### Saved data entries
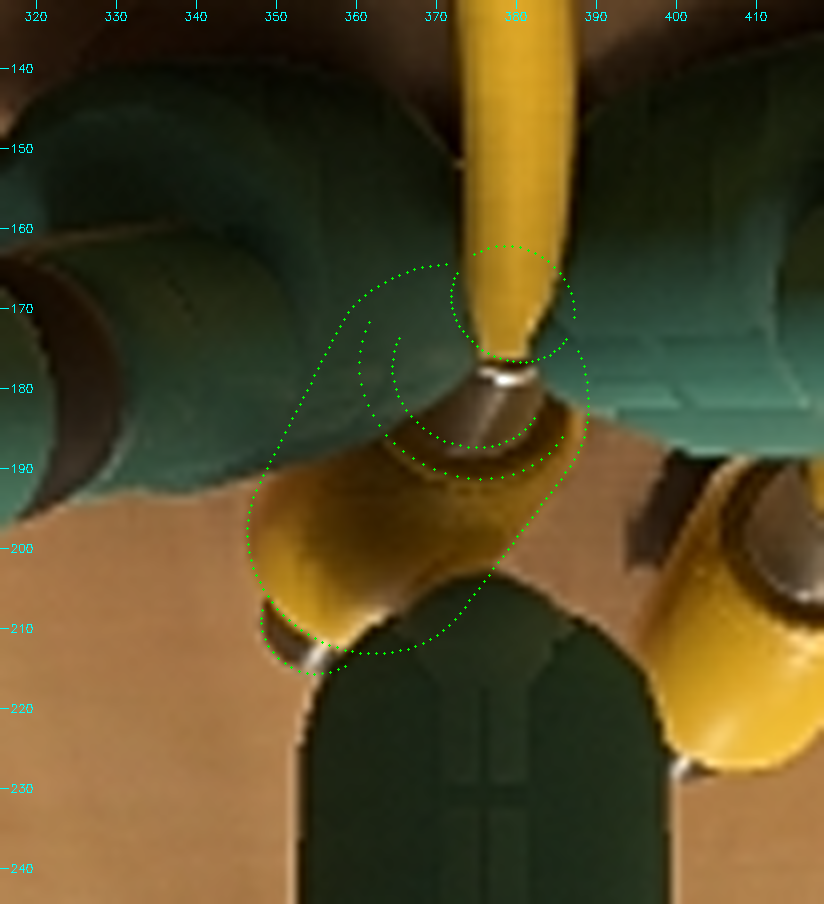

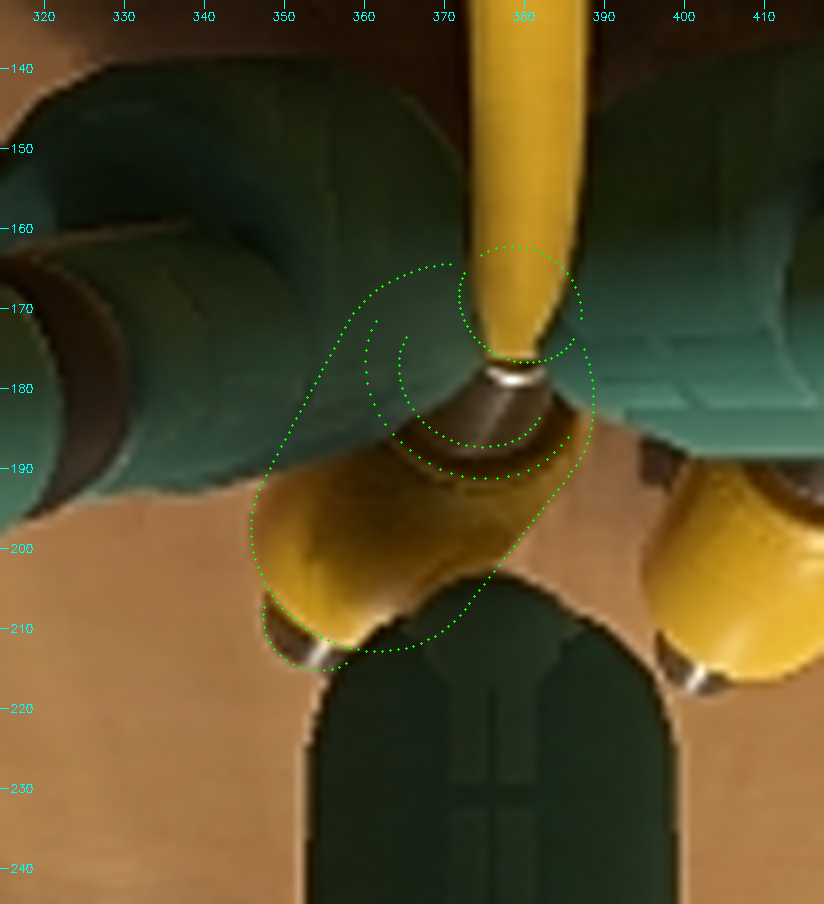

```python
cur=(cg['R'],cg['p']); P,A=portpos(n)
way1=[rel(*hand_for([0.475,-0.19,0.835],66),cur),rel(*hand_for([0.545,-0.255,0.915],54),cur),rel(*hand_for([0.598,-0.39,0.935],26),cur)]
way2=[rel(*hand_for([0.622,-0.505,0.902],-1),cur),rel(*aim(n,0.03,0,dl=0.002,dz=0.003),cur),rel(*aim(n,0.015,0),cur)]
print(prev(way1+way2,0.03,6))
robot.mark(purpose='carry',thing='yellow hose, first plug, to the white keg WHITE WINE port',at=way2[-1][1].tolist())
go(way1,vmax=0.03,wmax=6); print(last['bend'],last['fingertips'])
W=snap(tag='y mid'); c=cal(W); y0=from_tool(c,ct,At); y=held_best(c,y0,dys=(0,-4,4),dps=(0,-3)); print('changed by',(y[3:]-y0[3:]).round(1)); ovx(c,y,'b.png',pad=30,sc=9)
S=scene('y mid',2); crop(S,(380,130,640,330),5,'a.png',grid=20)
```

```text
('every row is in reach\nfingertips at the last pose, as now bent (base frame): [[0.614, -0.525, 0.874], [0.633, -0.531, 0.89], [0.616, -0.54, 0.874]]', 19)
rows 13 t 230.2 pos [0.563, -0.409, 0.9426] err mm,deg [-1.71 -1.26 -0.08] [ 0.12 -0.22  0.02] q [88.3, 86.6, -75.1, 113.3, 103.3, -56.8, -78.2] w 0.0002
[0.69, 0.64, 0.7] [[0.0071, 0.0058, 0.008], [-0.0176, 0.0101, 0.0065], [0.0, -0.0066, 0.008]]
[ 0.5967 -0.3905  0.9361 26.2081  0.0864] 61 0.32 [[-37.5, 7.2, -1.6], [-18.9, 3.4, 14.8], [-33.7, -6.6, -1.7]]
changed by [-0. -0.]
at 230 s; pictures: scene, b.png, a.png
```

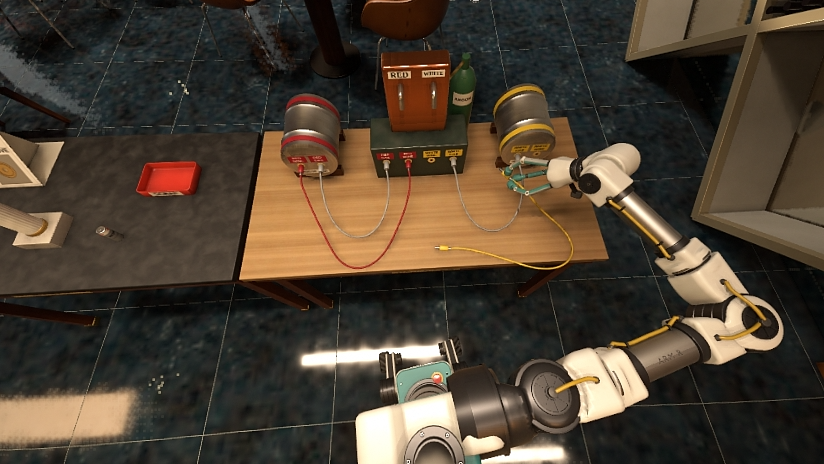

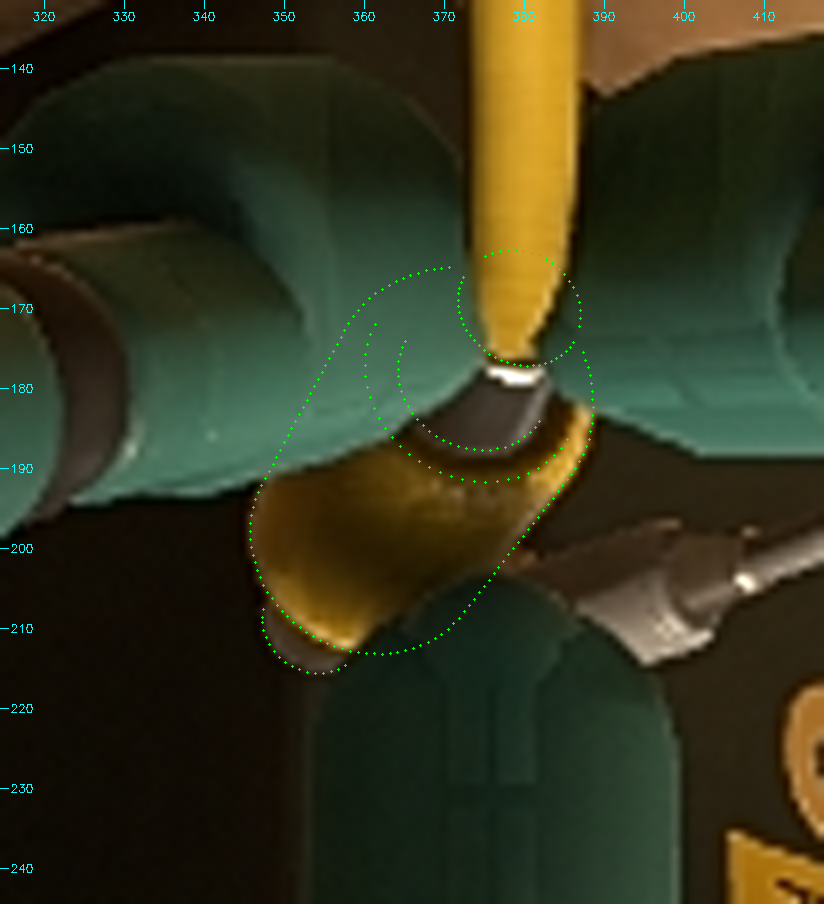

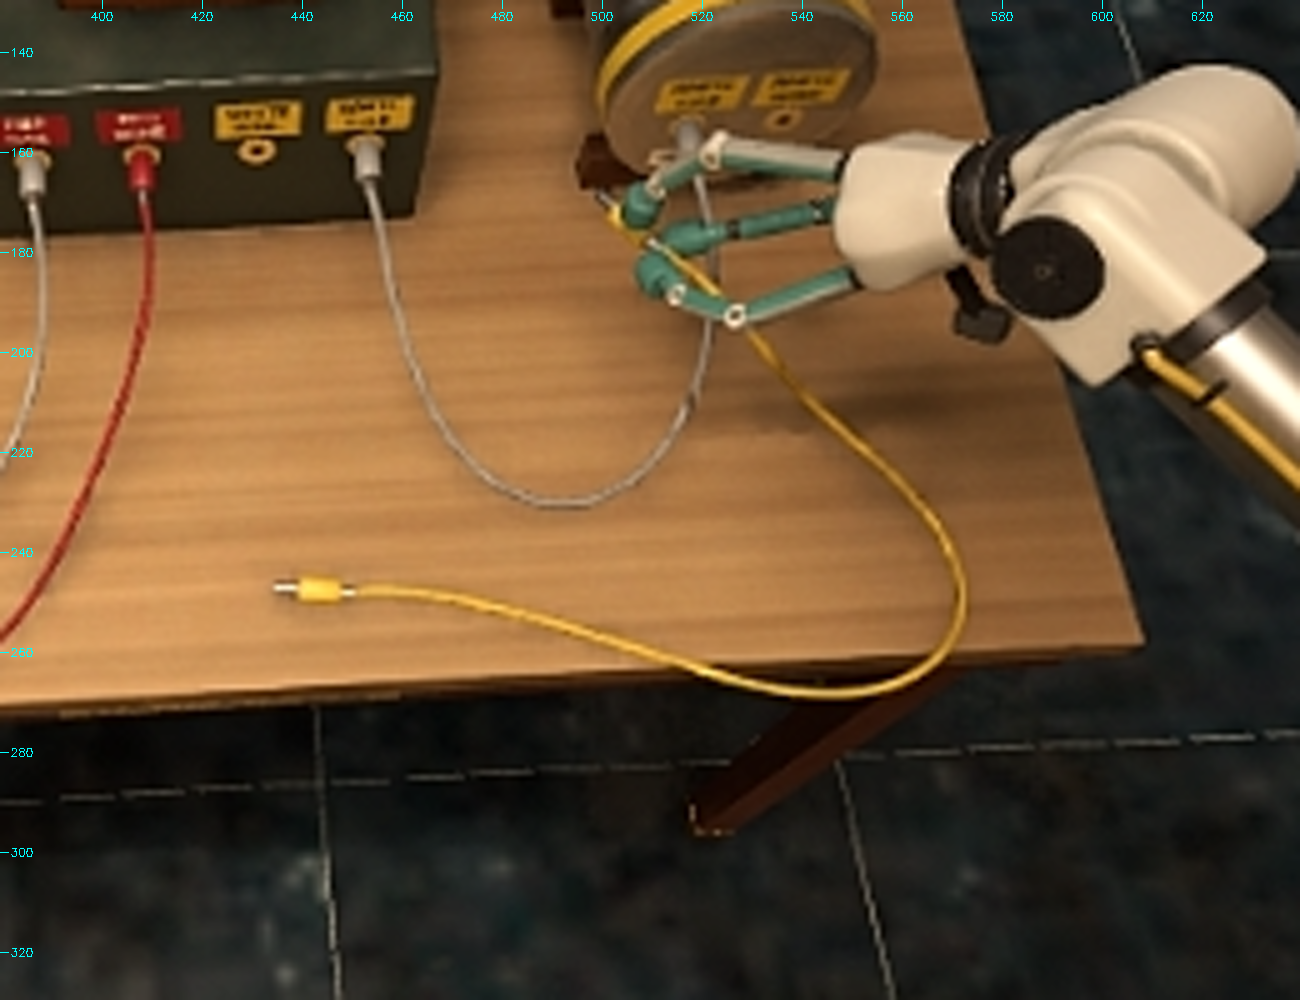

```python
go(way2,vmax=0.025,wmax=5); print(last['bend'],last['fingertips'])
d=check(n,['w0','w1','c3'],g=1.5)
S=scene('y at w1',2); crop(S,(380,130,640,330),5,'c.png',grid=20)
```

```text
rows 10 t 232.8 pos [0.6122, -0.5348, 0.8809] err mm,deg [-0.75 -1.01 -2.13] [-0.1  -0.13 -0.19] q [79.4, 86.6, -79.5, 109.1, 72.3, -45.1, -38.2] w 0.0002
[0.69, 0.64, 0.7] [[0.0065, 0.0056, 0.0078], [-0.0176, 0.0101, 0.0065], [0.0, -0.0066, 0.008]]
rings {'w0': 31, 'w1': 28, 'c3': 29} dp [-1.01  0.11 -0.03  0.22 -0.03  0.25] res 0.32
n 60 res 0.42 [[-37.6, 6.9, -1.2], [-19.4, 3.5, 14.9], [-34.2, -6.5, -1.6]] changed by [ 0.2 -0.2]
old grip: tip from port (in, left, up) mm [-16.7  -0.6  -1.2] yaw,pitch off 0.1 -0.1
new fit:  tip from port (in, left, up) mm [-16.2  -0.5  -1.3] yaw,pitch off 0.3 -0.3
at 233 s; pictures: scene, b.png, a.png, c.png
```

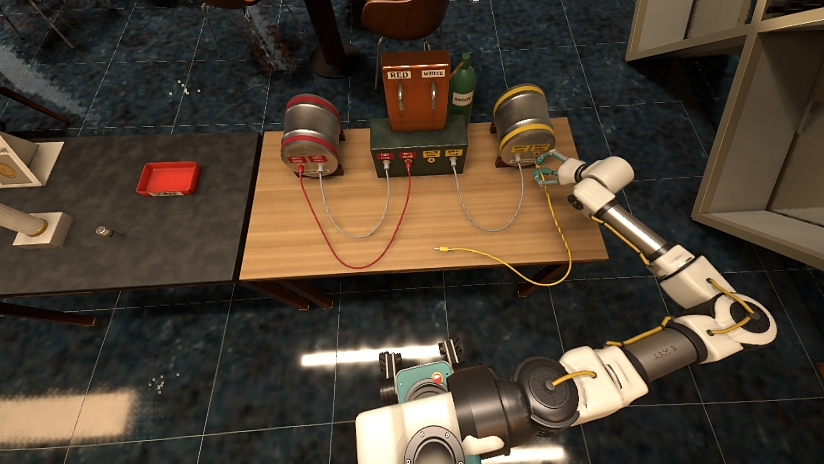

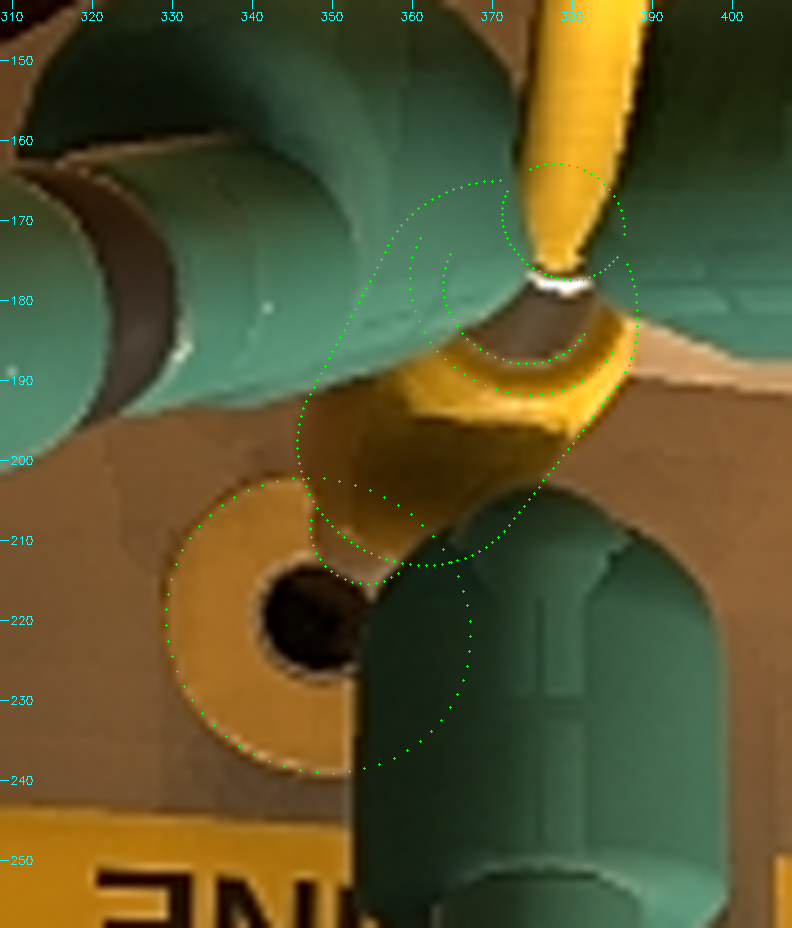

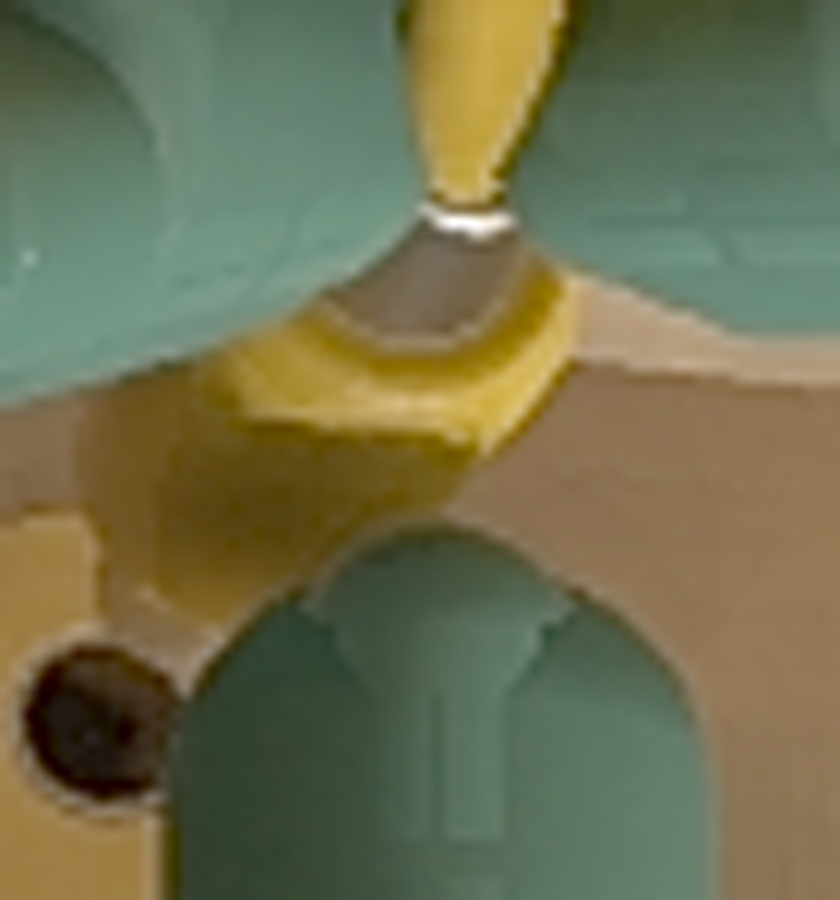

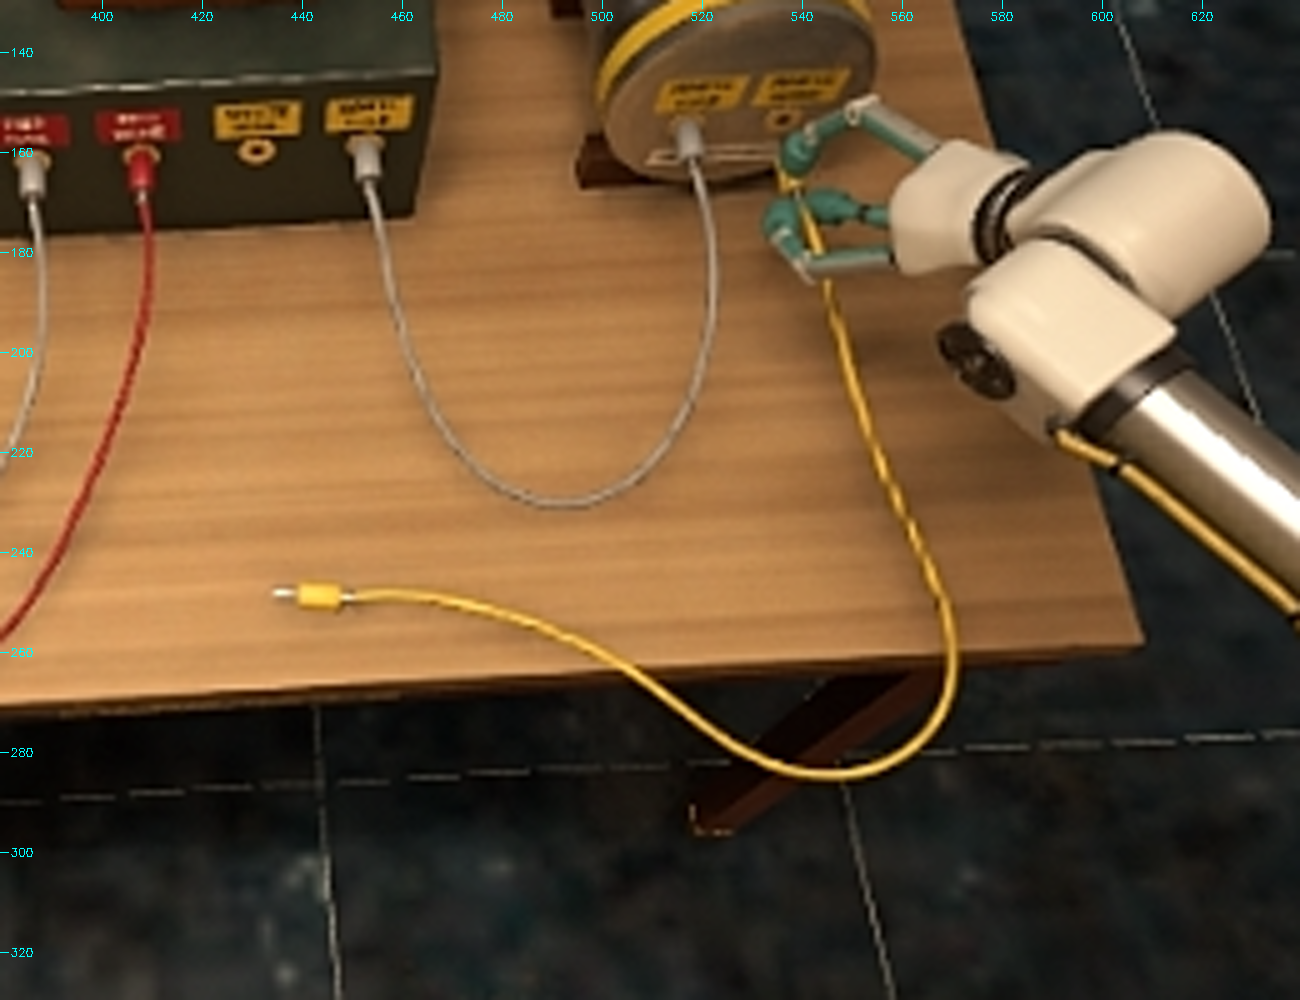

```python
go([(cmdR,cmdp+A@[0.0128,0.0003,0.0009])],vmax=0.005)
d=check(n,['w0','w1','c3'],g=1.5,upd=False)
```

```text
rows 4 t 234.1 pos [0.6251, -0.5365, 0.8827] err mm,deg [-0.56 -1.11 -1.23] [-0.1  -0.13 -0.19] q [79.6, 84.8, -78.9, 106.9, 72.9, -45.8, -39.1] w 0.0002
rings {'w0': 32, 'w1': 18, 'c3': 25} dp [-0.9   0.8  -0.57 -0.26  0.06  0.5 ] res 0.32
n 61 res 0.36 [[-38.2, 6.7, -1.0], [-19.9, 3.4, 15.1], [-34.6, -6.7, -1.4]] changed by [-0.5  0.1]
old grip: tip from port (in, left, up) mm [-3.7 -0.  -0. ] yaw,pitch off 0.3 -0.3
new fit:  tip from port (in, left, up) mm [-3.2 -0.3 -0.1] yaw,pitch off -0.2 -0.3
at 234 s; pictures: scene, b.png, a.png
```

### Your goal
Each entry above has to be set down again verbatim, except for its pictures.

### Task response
```python
cur=(cg['R'],cg['p']); P,A=portpos(n)
way1=[rel(*hand_for([0.475,-0.19,0.835],66),cur),rel(*hand_for([0.545,-0.255,0.915],54),cur),rel(*hand_for([0.598,-0.39,0.935],26),cur)]
way2=[rel(*hand_for([0.622,-0.505,0.902],-1),cur),rel(*aim(n,0.03,0,dl=0.002,dz=0.003),cur),rel(*aim(n,0.015,0),cur)]
print(prev(way1+way2,0.03,6))
robot.mark(purpose='carry',thing='yellow hose, first plug, to the white keg WHITE WINE port',at=way2[-1][1].tolist())
go(way1,vmax=0.03,wmax=6); print(last['bend'],last['fingertips'])
W=snap(tag='y mid'); c=cal(W); y0=from_tool(c,ct,At); y=held_best(c,y0,dys=(0,-4,4),dps=(0,-3)); print('changed by',(y[3:]-y0[3:]).round(1)); ovx(c,y,'b.png',pad=30,sc=9)
S=scene('y mid',2); crop(S,(380,130,640,330),5,'a.png',grid=20)
```

```text
('every row is in reach\nfingertips at the last pose, as now bent (base frame): [[0.614, -0.525, 0.874], [0.633, -0.531, 0.89], [0.616, -0.54, 0.874]]', 19)
rows 13 t 230.2 pos [0.563, -0.409, 0.9426] err mm,deg [-1.71 -1.26 -0.08] [ 0.12 -0.22  0.02] q [88.3, 86.6, -75.1, 113.3, 103.3, -56.8, -78.2] w 0.0002
[0.69, 0.64, 0.7] [[0.0071, 0.0058, 0.008], [-0.0176, 0.0101, 0.0065], [0.0, -0.0066, 0.008]]
[ 0.5967 -0.3905  0.9361 26.2081  0.0864] 61 0.32 [[-37.5, 7.2, -1.6], [-18.9, 3.4, 14.8], [-33.7, -6.6, -1.7]]
changed by [-0. -0.]
at 230 s; pictures: scene, b.png, a.png
```




```python
go(way2,vmax=0.025,wmax=5); print(last['bend'],last['fingertips'])
d=check(n,['w0','w1','c3'],g=1.5)
S=scene('y at w1',2); crop(S,(380,130,640,330),5,'c.png',grid=20)
```

```text
rows 10 t 232.8 pos [0.6122, -0.5348, 0.8809] err mm,deg [-0.75 -1.01 -2.13] [-0.1  -0.13 -0.19] q [79.4, 86.6, -79.5, 109.1, 72.3, -45.1, -38.2] w 0.0002
[0.69, 0.64, 0.7] [[0.0065, 0.0056, 0.0078], [-0.0176, 0.0101, 0.0065], [0.0, -0.0066, 0.008]]
rings {'w0': 31, 'w1': 28, 'c3': 29} dp [-1.01  0.11 -0.03  0.22 -0.03  0.25] res 0.32
n 60 res 0.42 [[-37.6, 6.9, -1.2], [-19.4, 3.5, 14.9], [-34.2, -6.5, -1.6]] changed by [ 0.2 -0.2]
old grip: tip from port (in, left, up) mm [-16.7  -0.6  -1.2] yaw,pitch off 0.1 -0.1
new fit:  tip from port (in, left, up) mm [-16.2  -0.5  -1.3] yaw,pitch off 0.3 -0.3
at 233 s; pictures: scene, b.png, a.png, c.png
```





```python
go([(cmdR,cmdp+A@[0.0128,0.0003,0.0009])],vmax=0.005)
d=check(n,['w0','w1','c3'],g=1.5,upd=False)
```

```text
rows 4 t 234.1 pos [0.6251, -0.5365, 0.8827] err mm,deg [-0.56 -1.11 -1.23] [-0.1  -0.13 -0.19] q [79.6, 84.8, -78.9, 106.9, 72.9, -45.8, -39.1] w 0.0002
rings {'w0': 32, 'w1': 18, 'c3': 25} dp [-0.9   0.8  -0.57 -0.26  0.06  0.5 ] res 0.32
n 61 res 0.36 [[-38.2, 6.7, -1.0], [-19.9, 3.4, 15.1], [-34.6, -6.7, -1.4]] changed by [-0.5  0.1]
old grip: tip from port (in, left, up) mm [-3.7 -0.  -0. ] yaw,pitch off 0.3 -0.3
new fit:  tip from port (in, left, up) mm [-3.2 -0.3 -0.1] yaw,pitch off -0.2 -0.3
at 234 s; pictures: scene, b.png, a.png
```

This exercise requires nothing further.